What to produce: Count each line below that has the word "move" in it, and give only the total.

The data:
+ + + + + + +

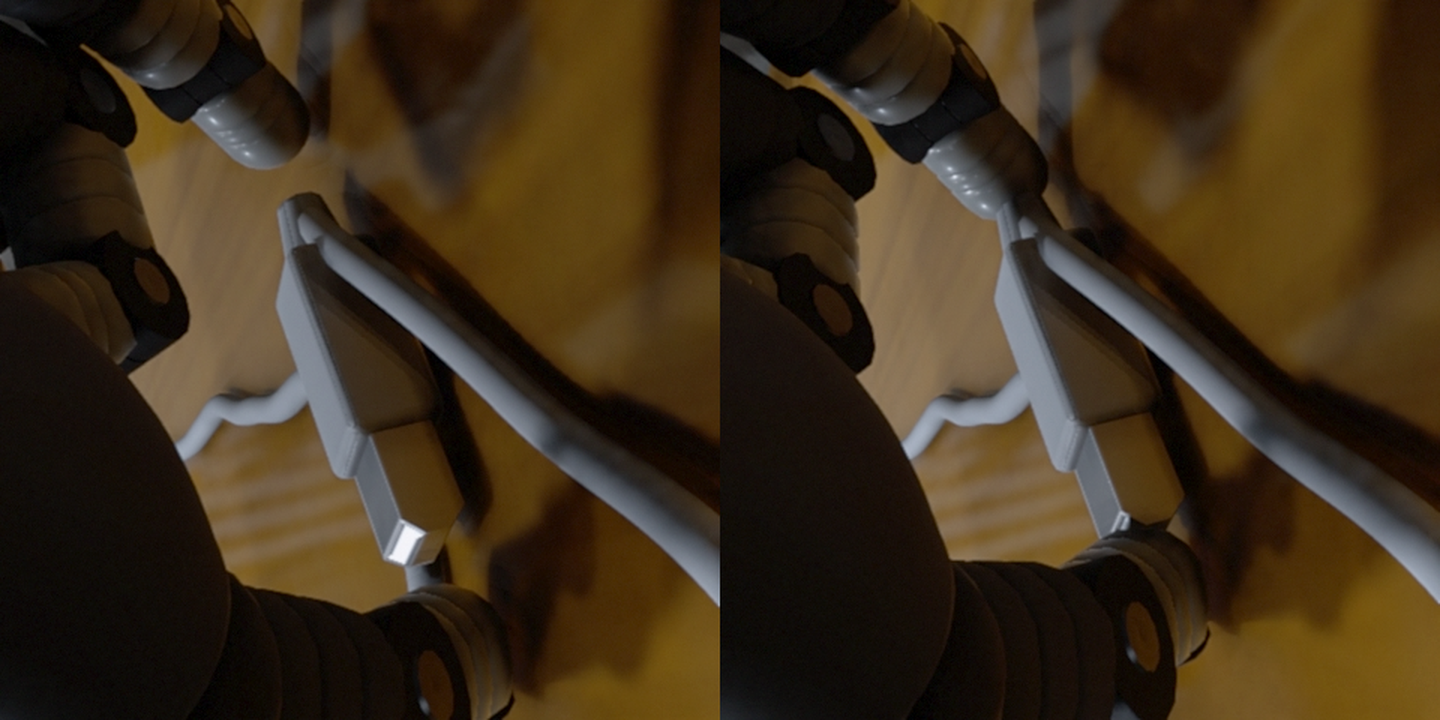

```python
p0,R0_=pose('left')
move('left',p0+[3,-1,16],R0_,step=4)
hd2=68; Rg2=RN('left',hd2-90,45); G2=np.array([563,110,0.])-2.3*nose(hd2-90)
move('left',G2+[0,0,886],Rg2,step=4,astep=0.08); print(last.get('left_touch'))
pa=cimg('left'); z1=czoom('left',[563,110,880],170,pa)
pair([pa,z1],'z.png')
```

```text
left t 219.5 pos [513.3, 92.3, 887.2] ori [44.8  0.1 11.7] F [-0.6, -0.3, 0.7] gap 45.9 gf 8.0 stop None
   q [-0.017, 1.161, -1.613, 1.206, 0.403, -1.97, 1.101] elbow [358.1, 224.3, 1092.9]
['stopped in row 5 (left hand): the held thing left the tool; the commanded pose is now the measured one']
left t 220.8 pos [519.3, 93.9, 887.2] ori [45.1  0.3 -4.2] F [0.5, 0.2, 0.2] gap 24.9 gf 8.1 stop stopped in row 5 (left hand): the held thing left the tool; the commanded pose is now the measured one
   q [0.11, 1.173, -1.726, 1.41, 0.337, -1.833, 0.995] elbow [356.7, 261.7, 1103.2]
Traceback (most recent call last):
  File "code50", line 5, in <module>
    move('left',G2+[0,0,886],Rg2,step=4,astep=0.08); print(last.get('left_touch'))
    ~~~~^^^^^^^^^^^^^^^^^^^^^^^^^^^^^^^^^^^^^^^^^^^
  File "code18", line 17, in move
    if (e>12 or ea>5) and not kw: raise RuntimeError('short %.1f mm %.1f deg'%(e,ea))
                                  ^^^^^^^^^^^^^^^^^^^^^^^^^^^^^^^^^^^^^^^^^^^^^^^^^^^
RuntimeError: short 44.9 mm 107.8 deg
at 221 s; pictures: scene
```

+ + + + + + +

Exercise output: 4